Peter Huessyis Director of Strategic Deterrent Studies at the Mitchell Institute.
Since 1972 when the United States signed its first arms agreement with the former Soviet Union, there was always a caution that if our adversary in Moscow failed to live up to the terms of the agreement, the United States had to preserve the capability to expand our nuclear deterrent.
SALT & START
With the SALT I 1972 treaty allowing a five-fold increase in Soviet and US nuclear warheads—even with limits placed on overall strategic nuclear delivery vehicles knowns as SNDVs—breakout was less of an issue than today. And despite the huge increase in allowed Soviet multi-warhead land-based missiles, we called the SALT deal “arms control” to be consistent with the new era we described as détente and peaceful coexistence.
The 1979 SALT II treaty continued this build-up, but modestly limited SNDVs to 2250 but still allowed the growth in strategic or long-range nuclear systems to near 12,000 warheads. At the same time the companion arsenals of theater or short range and lower yield or battlefield nuclear weapons were not placed under any limits given serious difficulties in locating and accurately counting such arsenals.
Thus, at that height of the Cold War, US defense secretary Caspar Weinberger estimated all Soviet nuclear weapons at somewhere around 35,000—with the dissolution of the Soviet empire, the archives in Moscow and more open Russian officials told us the real number was closer to 45,000.

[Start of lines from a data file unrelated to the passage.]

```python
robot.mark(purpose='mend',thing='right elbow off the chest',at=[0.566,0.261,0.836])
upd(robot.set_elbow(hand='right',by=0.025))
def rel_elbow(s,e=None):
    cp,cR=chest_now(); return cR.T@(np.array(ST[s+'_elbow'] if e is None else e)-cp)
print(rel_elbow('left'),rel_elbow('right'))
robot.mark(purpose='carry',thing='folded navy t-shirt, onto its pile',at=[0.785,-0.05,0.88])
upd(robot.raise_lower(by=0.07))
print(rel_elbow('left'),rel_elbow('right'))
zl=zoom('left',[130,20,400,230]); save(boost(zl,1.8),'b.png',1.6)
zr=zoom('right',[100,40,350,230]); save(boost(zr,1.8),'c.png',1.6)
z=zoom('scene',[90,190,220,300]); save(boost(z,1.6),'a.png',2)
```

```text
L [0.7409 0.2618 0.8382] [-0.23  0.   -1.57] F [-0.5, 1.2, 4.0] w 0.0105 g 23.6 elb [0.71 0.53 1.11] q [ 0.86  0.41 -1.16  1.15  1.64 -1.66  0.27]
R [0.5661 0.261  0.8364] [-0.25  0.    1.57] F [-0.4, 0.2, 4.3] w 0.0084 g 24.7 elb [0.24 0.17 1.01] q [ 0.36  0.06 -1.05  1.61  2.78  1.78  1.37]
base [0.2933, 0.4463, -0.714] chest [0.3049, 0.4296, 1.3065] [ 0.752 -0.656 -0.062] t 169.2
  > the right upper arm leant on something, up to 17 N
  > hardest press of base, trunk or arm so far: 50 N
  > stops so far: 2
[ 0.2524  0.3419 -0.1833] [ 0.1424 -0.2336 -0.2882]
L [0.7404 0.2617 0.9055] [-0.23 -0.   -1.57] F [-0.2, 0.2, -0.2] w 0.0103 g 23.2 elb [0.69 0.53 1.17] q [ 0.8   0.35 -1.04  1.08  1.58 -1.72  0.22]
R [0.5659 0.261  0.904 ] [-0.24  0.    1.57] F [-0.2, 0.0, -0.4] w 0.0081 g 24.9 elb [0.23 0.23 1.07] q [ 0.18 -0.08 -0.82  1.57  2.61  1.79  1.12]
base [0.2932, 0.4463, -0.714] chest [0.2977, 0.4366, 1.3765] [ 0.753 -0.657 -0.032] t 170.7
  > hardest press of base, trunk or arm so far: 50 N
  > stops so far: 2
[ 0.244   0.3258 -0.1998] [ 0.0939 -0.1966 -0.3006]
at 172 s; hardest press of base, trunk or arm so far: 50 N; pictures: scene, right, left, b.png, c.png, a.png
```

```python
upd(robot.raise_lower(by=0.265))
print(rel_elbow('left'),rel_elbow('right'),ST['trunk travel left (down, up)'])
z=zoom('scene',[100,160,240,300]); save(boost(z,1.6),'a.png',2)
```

With the START I and II process markedly reducing strategic nuclear warheads in 1991 and 1993 agreements, the issue of “breakout” became more real. The Reagan administration as early as 1981 laid out in numerous NSDD’s or National Security Defense Directives the framework for the START reduction process and the companion rationale for the modernization of the US nuclear arsenal.
Critical to signing agreements with Moscow—whether the Soviet Union or the Russian Federation—was to hedge against a collapse of the treaties supporting reductions.